Ci sono produttori che misurano il tempo in mesi di affinamento come altri misurano investimenti. Montalbera ha scelto di aspettare più di undici anni prima di mettere in commercio il suo spumante di punta: il 140+1, Metodo Classico Pas Dosé da uve 100% Pinot Nero. Il nome non è un gioco di marketing. È una dichiarazione di metodo: 140 mesi a contatto con i lieviti, più un giorno - il +1 - riservato alla degustazione per definire il blend finale.

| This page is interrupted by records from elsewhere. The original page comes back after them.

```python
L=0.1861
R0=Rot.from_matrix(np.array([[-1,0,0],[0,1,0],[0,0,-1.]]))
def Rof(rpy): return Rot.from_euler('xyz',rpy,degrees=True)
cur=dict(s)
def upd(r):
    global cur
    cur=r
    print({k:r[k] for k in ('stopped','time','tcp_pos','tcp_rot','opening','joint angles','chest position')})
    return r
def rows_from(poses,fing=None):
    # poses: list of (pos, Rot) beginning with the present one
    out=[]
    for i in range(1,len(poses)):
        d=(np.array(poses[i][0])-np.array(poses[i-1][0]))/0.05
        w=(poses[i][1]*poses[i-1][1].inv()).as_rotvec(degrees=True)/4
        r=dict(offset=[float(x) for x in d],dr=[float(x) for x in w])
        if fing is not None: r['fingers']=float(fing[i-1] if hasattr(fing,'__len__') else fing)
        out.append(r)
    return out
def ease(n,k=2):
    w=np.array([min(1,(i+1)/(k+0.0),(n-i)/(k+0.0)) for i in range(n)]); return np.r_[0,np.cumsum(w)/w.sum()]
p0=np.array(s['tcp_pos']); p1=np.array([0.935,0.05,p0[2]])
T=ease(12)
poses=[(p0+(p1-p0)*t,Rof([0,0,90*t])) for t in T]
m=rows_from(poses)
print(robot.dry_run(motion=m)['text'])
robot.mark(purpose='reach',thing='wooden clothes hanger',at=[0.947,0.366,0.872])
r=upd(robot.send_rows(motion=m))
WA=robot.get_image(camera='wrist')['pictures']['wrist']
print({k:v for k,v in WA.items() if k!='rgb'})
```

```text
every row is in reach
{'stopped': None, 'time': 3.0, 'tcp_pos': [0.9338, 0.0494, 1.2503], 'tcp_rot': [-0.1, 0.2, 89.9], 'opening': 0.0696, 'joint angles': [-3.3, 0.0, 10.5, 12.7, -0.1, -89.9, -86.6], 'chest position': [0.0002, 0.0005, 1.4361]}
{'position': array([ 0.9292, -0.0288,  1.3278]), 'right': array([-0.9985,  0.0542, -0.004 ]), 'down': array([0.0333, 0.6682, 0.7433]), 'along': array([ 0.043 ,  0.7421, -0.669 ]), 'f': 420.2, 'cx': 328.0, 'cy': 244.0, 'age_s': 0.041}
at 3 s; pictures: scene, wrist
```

Undici anni sui lieviti: il Metodo Classico “140+1” che sfida il tempo

Il “140+1” di Montalbera

Come nasce e come si presenta il 140+1 di Montalbera

La lavorazione inizia già in vigna, con una selezione manuale dei grappoli seguita da quello che in cantina chiamano la "spa del grappolo": un sistema di lavaggio e idromassaggio in tre vasche di ammollo, con asciugatura completa prima della pressatura. I mosti di prima spremitura fermentano in piccole botti di rovere, con legni stagionati almeno tre anni, dove il vino svolge anche la malolattica e rimane sui propri lieviti per i primi sei mesi. Poi inizia la lunga attesa in bottiglia.

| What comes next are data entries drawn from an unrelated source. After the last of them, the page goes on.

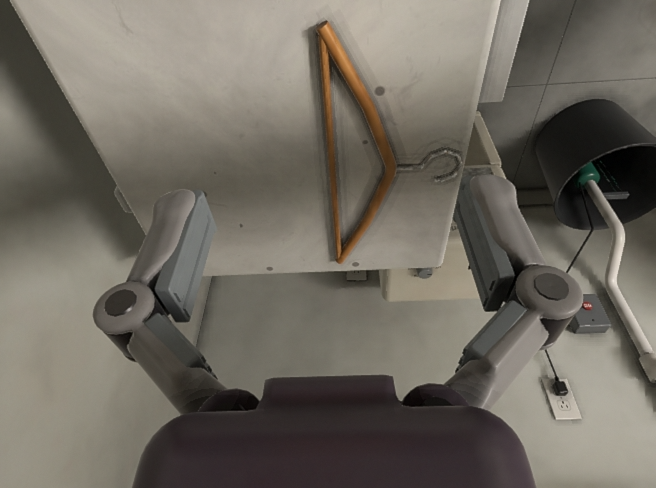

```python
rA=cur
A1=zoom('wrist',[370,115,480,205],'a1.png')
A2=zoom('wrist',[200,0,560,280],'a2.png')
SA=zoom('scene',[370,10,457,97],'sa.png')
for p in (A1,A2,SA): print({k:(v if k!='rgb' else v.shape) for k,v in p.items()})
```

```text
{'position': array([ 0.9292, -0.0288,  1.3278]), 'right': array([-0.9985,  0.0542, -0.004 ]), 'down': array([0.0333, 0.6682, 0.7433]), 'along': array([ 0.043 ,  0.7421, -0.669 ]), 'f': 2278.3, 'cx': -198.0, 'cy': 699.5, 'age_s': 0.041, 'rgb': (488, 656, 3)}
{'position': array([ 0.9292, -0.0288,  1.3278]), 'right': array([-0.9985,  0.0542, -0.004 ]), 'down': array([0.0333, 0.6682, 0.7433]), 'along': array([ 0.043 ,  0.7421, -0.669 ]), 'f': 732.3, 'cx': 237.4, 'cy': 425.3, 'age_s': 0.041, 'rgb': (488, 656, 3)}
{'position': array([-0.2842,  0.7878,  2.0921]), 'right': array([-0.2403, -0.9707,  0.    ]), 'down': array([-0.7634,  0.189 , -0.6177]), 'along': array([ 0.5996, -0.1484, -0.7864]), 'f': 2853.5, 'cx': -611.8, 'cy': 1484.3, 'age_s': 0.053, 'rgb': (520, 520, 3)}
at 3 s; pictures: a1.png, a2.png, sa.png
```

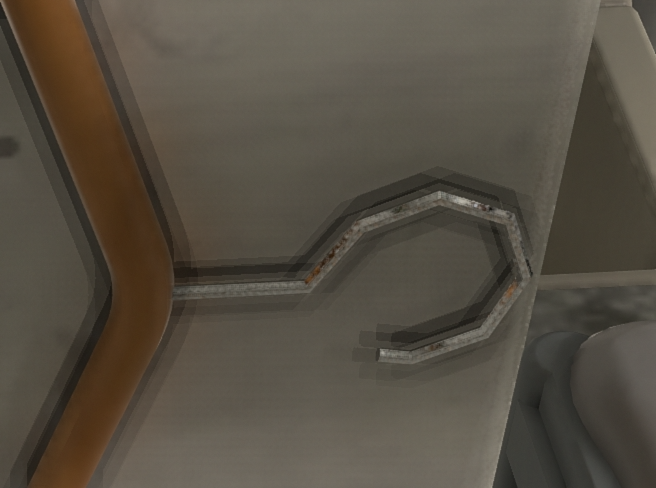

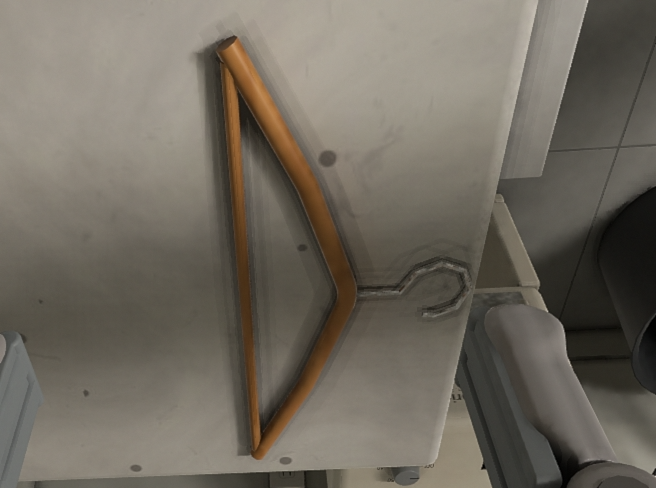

Il risultato nel bicchiere è un giallo paglierino con riflessi dorati, perlage fine e persistente. Al naso emergono nocciole tostate e crosta di pane - il classico registro ossidativo di un lungo élevage - senza eccessi burrosi. In bocca è cremoso e intenso, con un'acidità integrata e una sapidità che si allunga nel finale. Niente dosaggio zuccherino a correggere: il vino regge da solo. Formato unico da 0,75 litri, gradazione tra 11,5 e 12,5 gradi. Una bottiglia in edizione limitata, che racconta più di un decennio di pazienza in una sola apertura.